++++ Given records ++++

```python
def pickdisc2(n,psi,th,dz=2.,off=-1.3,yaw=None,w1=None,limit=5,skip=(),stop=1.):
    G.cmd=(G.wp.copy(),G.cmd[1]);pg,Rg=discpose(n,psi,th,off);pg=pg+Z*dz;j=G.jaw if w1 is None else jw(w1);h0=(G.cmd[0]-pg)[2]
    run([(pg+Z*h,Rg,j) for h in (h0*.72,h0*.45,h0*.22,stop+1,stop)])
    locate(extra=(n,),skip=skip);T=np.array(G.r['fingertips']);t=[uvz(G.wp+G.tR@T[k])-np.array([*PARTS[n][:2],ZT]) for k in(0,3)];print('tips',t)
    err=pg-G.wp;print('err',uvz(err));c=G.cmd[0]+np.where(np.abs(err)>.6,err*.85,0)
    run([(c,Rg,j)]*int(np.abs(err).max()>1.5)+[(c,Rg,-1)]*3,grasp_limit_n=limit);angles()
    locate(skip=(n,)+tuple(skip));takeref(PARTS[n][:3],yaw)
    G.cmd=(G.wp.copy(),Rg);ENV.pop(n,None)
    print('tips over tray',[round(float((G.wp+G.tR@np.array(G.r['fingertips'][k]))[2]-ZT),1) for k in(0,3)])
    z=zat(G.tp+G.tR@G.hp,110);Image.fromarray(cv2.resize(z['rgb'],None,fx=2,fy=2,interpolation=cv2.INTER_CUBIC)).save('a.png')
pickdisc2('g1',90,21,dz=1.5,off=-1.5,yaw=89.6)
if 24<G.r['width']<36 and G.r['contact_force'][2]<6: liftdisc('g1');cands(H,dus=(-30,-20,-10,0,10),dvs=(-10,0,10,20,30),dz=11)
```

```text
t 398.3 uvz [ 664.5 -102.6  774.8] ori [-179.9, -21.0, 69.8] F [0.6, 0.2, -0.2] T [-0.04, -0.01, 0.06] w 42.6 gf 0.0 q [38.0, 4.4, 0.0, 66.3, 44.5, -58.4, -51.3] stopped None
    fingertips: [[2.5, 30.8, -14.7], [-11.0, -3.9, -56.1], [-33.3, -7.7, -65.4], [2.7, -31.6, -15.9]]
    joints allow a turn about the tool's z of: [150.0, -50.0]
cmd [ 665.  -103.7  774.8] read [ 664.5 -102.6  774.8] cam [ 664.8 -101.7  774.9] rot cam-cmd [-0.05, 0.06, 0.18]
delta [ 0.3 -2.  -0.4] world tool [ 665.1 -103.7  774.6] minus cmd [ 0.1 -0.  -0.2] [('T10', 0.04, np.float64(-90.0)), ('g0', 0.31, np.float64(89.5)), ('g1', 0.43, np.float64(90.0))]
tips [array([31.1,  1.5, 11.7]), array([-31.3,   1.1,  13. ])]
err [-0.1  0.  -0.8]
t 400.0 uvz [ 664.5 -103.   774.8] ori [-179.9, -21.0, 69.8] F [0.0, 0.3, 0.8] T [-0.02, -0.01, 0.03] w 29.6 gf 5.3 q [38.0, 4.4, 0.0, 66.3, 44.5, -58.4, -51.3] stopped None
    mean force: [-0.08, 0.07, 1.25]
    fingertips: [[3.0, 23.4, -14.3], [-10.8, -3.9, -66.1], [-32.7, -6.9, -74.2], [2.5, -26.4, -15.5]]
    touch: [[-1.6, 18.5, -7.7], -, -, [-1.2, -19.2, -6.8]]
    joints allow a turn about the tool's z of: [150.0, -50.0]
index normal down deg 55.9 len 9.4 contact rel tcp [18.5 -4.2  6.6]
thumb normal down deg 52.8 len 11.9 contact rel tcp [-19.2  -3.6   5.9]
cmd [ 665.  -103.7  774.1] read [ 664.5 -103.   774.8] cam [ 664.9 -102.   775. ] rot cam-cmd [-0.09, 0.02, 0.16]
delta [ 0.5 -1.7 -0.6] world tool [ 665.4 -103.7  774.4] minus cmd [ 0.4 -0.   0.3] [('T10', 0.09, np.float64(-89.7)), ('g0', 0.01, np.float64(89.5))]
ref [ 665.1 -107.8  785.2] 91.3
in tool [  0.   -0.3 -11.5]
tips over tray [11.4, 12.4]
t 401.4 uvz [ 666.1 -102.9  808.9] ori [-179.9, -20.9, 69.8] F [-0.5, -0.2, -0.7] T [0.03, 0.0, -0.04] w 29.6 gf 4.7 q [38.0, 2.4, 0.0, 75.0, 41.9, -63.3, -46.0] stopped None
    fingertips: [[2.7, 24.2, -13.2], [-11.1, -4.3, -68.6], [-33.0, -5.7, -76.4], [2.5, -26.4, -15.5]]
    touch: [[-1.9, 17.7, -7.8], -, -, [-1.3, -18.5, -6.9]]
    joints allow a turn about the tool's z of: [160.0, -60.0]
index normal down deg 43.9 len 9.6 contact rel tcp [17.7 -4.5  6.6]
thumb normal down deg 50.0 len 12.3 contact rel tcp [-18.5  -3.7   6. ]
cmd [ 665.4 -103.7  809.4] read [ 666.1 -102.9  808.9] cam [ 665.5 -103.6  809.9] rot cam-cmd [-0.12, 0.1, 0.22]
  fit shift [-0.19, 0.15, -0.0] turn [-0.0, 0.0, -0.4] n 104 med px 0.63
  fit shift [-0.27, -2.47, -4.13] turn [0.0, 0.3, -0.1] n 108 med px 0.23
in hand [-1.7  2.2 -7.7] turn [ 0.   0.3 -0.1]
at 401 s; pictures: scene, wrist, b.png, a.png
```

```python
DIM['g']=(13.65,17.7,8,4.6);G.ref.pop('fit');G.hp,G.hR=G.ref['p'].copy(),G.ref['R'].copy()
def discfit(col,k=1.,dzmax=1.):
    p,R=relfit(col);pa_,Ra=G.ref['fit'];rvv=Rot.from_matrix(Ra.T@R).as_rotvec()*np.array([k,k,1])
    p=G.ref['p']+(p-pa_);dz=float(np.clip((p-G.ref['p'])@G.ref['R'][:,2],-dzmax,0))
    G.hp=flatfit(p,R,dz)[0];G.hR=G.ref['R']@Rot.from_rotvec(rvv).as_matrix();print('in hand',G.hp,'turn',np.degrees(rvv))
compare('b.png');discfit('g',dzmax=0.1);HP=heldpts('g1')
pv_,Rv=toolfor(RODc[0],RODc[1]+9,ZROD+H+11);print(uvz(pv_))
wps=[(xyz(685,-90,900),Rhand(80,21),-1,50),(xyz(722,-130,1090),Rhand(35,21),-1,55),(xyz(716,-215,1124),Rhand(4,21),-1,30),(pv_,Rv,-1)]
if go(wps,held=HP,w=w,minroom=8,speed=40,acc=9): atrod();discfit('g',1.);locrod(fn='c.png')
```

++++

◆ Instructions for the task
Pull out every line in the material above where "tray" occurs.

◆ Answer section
    print('tips over tray',[round(float((G.wp+G.tR@np.array(G.r['fingertips'][k]))[2]-ZT),1) for k in(0,3)])
tips over tray [11.4, 12.4]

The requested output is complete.